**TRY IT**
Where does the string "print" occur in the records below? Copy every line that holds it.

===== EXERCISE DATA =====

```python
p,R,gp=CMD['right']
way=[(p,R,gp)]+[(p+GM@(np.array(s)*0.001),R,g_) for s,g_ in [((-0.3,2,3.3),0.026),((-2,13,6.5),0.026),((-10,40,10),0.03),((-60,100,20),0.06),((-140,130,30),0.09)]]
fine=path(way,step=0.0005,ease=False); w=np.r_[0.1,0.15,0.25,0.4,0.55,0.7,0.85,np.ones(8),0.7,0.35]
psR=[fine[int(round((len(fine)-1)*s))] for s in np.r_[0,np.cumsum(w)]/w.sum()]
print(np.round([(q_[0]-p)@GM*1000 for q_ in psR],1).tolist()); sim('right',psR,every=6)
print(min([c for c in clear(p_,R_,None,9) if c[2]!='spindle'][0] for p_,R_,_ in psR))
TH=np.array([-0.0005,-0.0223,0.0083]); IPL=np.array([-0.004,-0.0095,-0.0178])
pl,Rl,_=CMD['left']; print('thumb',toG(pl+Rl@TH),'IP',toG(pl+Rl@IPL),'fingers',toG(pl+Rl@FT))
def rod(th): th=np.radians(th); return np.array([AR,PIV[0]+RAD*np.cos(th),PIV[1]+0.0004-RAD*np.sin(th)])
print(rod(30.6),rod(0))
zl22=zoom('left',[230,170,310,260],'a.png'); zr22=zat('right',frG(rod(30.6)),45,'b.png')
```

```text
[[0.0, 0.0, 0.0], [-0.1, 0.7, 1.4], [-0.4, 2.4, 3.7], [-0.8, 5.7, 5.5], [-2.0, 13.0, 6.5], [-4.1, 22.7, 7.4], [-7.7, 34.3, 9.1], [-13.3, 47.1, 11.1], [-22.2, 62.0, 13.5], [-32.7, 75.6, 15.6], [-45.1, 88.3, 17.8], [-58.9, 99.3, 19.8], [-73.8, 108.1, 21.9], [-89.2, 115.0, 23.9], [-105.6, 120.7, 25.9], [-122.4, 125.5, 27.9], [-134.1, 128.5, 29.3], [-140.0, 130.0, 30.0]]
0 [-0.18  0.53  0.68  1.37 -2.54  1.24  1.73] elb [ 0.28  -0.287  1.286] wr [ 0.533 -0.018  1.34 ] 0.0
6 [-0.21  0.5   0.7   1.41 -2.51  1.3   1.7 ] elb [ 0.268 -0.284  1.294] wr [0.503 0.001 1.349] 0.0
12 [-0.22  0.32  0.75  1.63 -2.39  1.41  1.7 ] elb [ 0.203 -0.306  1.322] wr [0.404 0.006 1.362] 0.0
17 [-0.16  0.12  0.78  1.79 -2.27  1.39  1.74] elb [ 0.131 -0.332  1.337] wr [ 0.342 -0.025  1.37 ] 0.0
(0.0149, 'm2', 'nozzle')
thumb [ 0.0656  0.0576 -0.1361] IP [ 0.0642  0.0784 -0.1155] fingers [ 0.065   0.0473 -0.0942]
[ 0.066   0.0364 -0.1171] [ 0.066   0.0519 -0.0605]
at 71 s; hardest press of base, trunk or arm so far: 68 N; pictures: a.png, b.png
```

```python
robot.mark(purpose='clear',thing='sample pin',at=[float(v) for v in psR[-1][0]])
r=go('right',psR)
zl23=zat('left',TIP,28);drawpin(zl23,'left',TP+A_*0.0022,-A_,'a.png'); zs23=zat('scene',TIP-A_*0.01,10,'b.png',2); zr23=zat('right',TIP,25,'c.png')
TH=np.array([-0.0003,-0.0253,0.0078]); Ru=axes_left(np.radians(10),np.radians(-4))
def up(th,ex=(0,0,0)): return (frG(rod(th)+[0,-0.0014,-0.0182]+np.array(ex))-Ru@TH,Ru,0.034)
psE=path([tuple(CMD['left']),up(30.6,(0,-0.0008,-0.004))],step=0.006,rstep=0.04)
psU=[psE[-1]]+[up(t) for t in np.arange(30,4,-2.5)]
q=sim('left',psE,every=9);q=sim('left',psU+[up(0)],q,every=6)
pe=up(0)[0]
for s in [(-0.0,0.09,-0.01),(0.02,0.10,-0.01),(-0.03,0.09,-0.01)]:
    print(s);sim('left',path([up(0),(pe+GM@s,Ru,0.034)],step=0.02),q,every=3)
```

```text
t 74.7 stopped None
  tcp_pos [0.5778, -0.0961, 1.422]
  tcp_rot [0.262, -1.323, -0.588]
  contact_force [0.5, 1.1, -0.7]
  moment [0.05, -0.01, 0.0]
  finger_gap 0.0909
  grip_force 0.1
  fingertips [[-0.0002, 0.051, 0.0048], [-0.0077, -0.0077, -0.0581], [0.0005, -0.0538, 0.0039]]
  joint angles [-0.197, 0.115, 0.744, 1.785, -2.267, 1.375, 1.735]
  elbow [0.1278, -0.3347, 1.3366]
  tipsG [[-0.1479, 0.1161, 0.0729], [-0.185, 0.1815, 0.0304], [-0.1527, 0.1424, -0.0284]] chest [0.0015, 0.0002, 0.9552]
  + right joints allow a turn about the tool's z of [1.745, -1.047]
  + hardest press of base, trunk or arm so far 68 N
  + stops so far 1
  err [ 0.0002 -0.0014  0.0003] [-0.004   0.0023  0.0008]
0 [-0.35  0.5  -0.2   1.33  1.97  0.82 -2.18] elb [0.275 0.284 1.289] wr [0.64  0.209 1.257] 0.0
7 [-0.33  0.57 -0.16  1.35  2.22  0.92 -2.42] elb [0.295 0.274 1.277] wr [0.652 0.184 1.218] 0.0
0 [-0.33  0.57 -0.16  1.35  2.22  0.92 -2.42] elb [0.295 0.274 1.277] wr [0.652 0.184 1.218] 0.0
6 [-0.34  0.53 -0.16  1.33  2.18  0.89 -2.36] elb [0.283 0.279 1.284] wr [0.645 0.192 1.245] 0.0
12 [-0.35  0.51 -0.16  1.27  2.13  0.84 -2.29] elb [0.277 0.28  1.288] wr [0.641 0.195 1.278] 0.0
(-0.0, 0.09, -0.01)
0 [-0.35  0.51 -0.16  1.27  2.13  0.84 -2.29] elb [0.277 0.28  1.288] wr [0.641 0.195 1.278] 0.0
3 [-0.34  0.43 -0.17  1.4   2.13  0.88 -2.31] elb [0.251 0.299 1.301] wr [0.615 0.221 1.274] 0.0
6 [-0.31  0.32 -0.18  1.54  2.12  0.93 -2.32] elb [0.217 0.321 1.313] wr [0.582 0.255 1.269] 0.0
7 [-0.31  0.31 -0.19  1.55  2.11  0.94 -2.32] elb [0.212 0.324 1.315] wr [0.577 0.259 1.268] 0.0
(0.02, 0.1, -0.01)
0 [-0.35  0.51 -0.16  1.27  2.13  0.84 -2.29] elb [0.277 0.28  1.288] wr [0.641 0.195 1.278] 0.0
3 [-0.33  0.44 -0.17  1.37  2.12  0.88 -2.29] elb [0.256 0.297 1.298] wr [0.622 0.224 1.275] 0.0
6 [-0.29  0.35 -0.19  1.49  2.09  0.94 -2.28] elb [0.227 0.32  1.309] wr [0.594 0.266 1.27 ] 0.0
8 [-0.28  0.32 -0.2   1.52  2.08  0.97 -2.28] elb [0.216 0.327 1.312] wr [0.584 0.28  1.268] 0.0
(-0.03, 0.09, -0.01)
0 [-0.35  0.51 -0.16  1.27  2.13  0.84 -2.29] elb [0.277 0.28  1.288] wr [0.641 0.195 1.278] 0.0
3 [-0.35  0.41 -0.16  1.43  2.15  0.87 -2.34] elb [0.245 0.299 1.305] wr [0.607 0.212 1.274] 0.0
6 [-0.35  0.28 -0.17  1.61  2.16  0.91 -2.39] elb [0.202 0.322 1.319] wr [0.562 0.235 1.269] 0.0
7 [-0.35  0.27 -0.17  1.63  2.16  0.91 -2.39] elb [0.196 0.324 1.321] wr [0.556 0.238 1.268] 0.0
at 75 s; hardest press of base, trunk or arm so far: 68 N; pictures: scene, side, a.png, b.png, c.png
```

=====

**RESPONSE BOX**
print(np.round([(q_[0]-p)@GM*1000 for q_ in psR],1).tolist()); sim('right',psR,every=6)
print(min([c for c in clear(p_,R_,None,9) if c[2]!='spindle'][0] for p_,R_,_ in psR))
pl,Rl,_=CMD['left']; print('thumb',toG(pl+Rl@TH),'IP',toG(pl+Rl@IPL),'fingers',toG(pl+Rl@FT))
print(rod(30.6),rod(0))
    print(s);sim('left',path([up(0),(pe+GM@s,Ru,0.034)],step=0.02),q,every=3)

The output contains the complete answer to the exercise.